There was a time when Zach Scruggs seemed to have it all, graduating cum laude in his law class before joining the successful firm started by his father, legendary attorney Richard “Dickie” Scruggs.
But on Wednesday, Zach Scruggs will stand before the same federal judge who recently sentenced his father to five years in prison for his role in a judicial bribery conspiracy.
Prosecutors have recommended probation for the 34-year-old Zach Scruggs, who pleaded guilty to knowing about the high-profile crime and not reporting it to authorities. He will lose his law license.
It’s not clear if U.S. District Judge Neal Biggers Jr. will accept the recommended sentence, though he did stick with the plea agreement for the other defendants. The judge has expressed disappointment in what he considered Zach Scruggs’ lack of remorse.
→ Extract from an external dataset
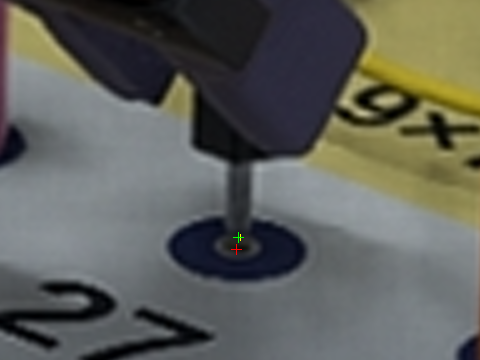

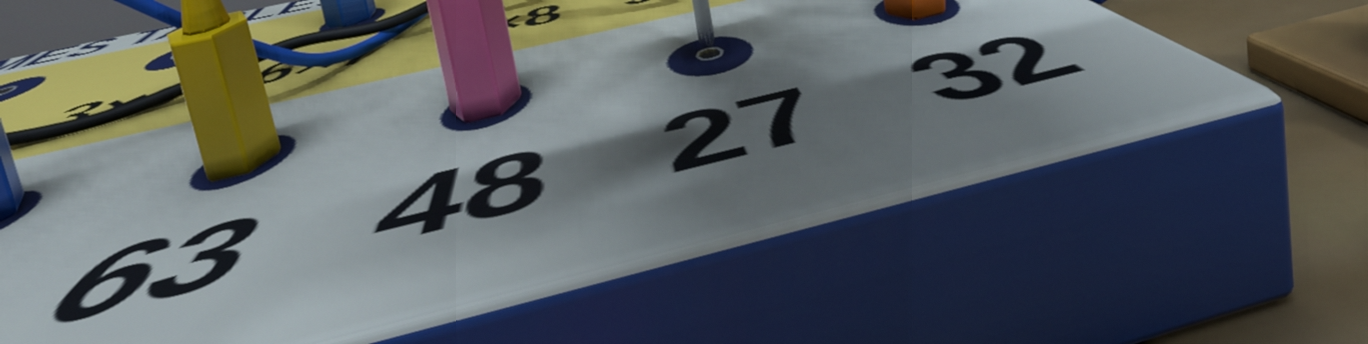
Zach Scruggs’ lawyer, however, former Mississippi Attorney General Mike Moore, said Tuesday his client “is very remorseful and contrite about his involvement in this case and he is hoping and praying that the court will honor the government’s recommendation because of his minimal involvement.”
Zach and Dickie Scruggs and a law partner were indicted in November after an associate secretly recorded conversations about the bribery plan. Prosecutors said the goal was to get a favorable ruling in a dispute over $26.5 million in legal fees from a mass settlement of Hurricane Katrina insurance cases.
The bribery scandal shocked the legal community; many wondered why an attorney worth hundreds of millions of dollars would risk everything for a fraction of that amount.
“A lot of people ask why, and I think this is more about winning than it was about money. It was more about power than it was dollars and cents,” said Matt Steffey, a professor at Mississippi College’s law school.
Dickie Scruggs, 62, became one of the wealthiest civil lawsuit attorneys in the country and gained fame in the 1990s by using a corporate insider against tobacco companies in lawsuits that resulted in a $206 billion settlement.
That case was portrayed in the 1999 film “The Insider” that starred Al Pacino and Russell Crowe.
In sentencing Dickie Scruggs last Friday, Biggers said it was clear that Zach also participated in the scheme to influence Lafayette County Circuit Judge Henry Lackey to send the case to arbitration.
Zach Scruggs “looked at the order, proposed order, made comments on it before it was to be submitted to Judge Lackey; and he was there when this scheme first started,” Biggers said.
Dickie Scruggs was sentenced to five years in prison and a $25,000 fine. His former law partner, Sidney Backstrom, was sentenced to two years and four months in prison and fined $250,000.
Two others, Timothy Balducci, who delivered $40,000 in cash to the judge, and former Mississippi Auditor Steve Patterson, had already pleaded guilty in the case. They have been cooperating with investigators and await sentencing.
The Mississippi Supreme Court will consider disbarment petitions against Dickie and Zach Scruggs and Backstrom in the July-August term.